湯上りに世間話を交わしていた二人の男がいた。
その一人、斎藤氏の顔は無残に傷ついており、身体にも戦場で数々の傷を負ったのだという。
一方の井原氏は、彼と宿も違い、身分も違うのに、急に親しくなったことを不思議に思っていた。
何かしら前世の約束のような不思議な縁を感じていたのだった。
昔話に花が咲く中、斎藤氏は一つ懺悔話を聞いて欲しいと切り出した。
それは、斎藤氏が大学に在学していた時に犯してしまった罪の話だった。
ある朝のこと、同じ下宿にいる友人がやって来るなり、奇妙な話を始めた。
昨日の斎藤氏は大変な気焔で、いきなりやって来て議論を吹っ掛けては、言いたいだけ言ってさっさと帰ってしまったと。だが、その記憶が定かでない斎藤氏は、キツネにつままれたような心境でその話を聞いた。
その友人は昔からの夢遊病が再発したのではというのだが ……
江戸川乱歩(えどがわ・らんぽ)
日本の推理小説家。

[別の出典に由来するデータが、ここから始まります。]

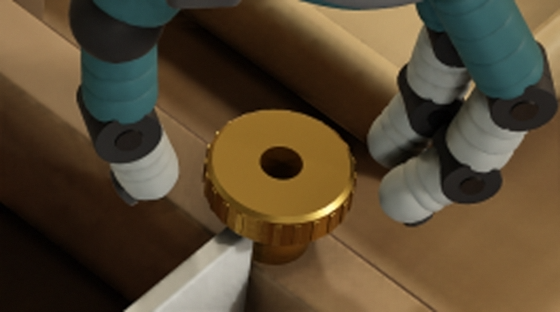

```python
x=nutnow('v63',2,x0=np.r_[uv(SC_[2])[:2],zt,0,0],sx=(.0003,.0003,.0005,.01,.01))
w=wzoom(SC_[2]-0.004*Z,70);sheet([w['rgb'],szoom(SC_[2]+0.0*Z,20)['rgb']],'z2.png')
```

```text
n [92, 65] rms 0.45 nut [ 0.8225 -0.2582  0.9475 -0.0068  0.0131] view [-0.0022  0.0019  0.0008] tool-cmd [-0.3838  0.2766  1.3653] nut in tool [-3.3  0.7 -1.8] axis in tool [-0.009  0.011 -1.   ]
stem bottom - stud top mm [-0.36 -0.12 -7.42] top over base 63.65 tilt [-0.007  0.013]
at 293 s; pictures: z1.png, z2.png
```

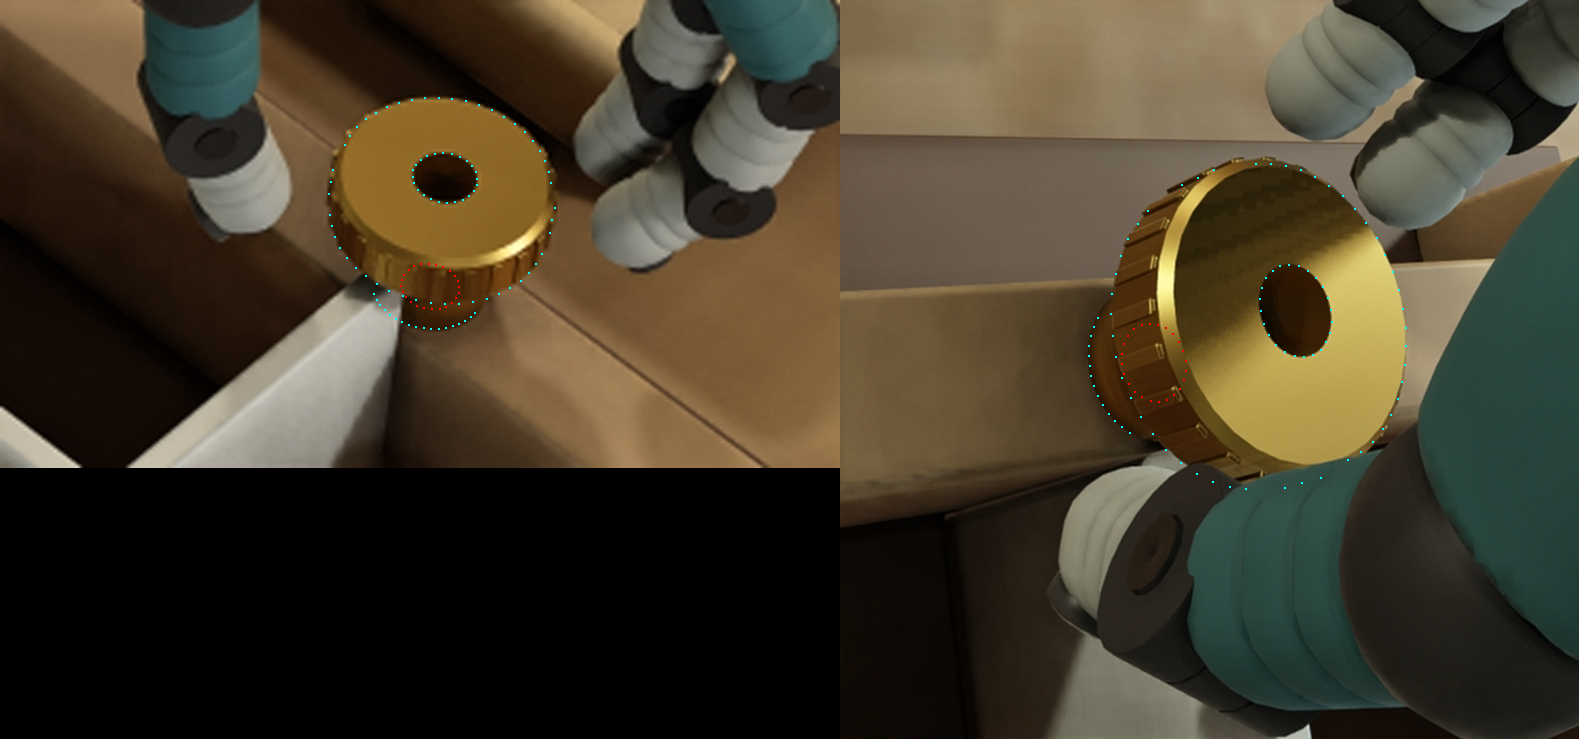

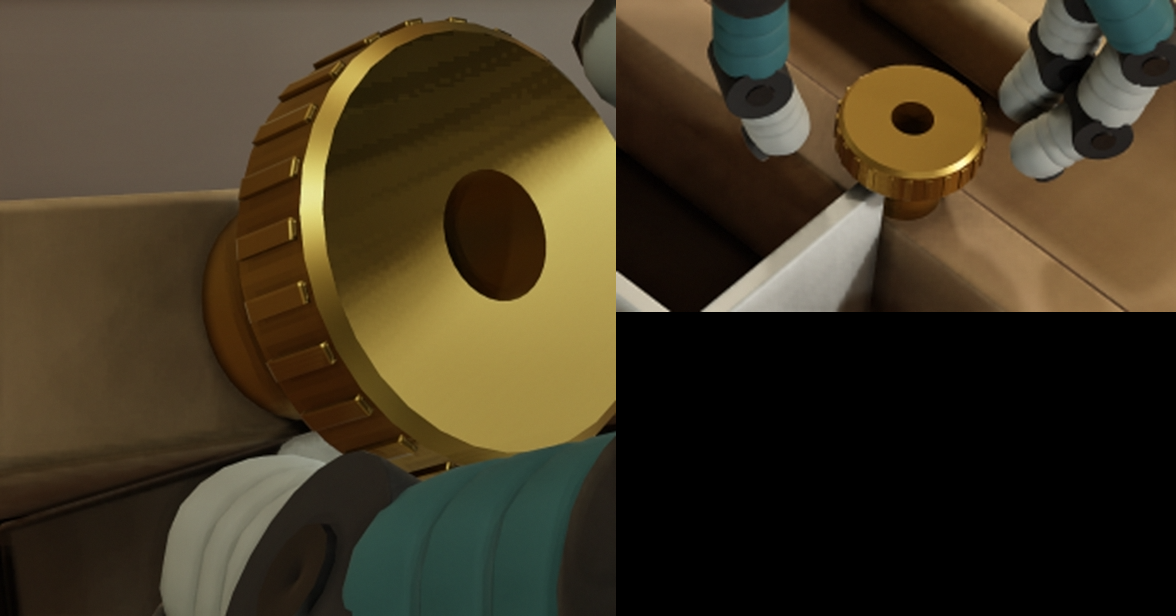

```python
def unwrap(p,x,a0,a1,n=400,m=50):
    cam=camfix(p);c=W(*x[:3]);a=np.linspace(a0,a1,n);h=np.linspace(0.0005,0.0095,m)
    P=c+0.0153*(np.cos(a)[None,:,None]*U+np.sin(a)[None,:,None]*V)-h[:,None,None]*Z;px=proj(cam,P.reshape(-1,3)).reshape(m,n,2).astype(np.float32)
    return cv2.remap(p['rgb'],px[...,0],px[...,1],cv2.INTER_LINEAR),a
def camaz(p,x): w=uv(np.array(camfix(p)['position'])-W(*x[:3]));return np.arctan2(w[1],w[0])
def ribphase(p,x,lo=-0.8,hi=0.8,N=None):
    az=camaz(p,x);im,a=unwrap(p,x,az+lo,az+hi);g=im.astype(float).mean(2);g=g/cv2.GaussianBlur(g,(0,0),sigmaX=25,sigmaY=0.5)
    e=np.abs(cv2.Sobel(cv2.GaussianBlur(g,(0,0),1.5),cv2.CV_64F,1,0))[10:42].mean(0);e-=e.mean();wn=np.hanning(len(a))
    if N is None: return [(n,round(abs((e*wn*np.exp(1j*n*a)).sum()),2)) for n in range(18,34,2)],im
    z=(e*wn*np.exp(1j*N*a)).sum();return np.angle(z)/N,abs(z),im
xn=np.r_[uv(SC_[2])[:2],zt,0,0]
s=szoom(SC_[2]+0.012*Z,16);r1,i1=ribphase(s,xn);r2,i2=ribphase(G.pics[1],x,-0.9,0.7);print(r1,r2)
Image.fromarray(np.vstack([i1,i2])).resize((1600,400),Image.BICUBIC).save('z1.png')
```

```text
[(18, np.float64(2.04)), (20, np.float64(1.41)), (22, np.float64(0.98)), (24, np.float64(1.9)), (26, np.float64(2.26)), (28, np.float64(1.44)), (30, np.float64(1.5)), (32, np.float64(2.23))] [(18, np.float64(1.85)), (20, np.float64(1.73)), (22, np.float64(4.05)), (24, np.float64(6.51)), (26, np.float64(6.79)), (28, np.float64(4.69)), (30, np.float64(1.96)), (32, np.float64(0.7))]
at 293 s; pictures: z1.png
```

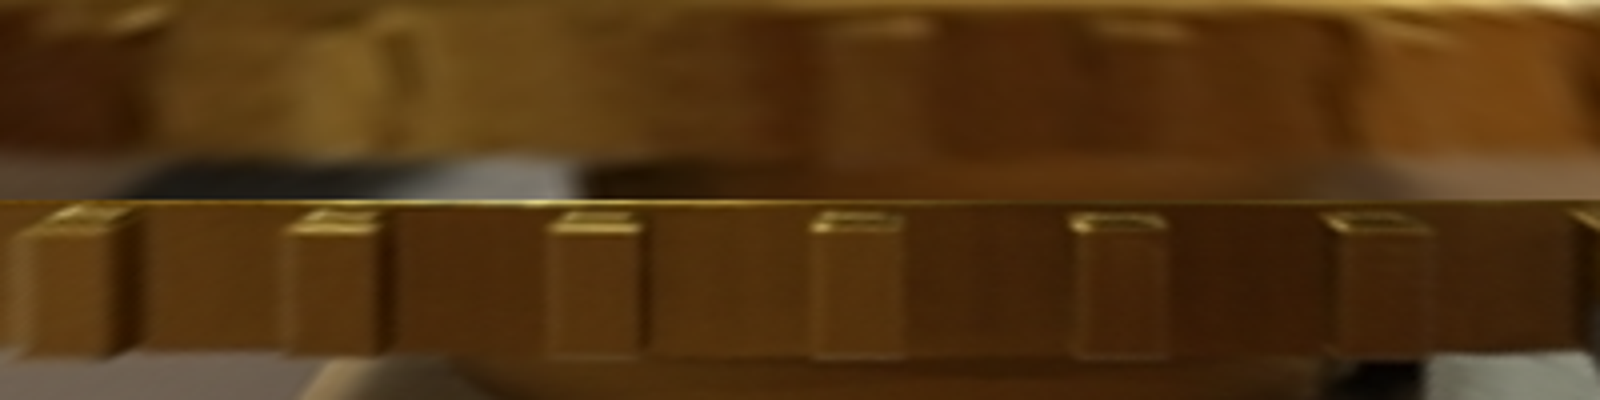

1894年10月21日生まれ、三重県生まれ。筆名は、19世紀の米国の小説家エドガー・アラン・ポーに由来する。数々の職業遍歴を経て作家デビューを果たす。本格的な推理小説と並行して『怪人二十面相』、『少年探偵団』などの少年向けの推理小説なども多数手がける。代表作は『人間椅子』、『黒蜥蜴』、『陰獣』など。1954年には乱歩の寄付を基金として、後進の推理小説作家育成のための「江戸川乱歩賞」が創設された。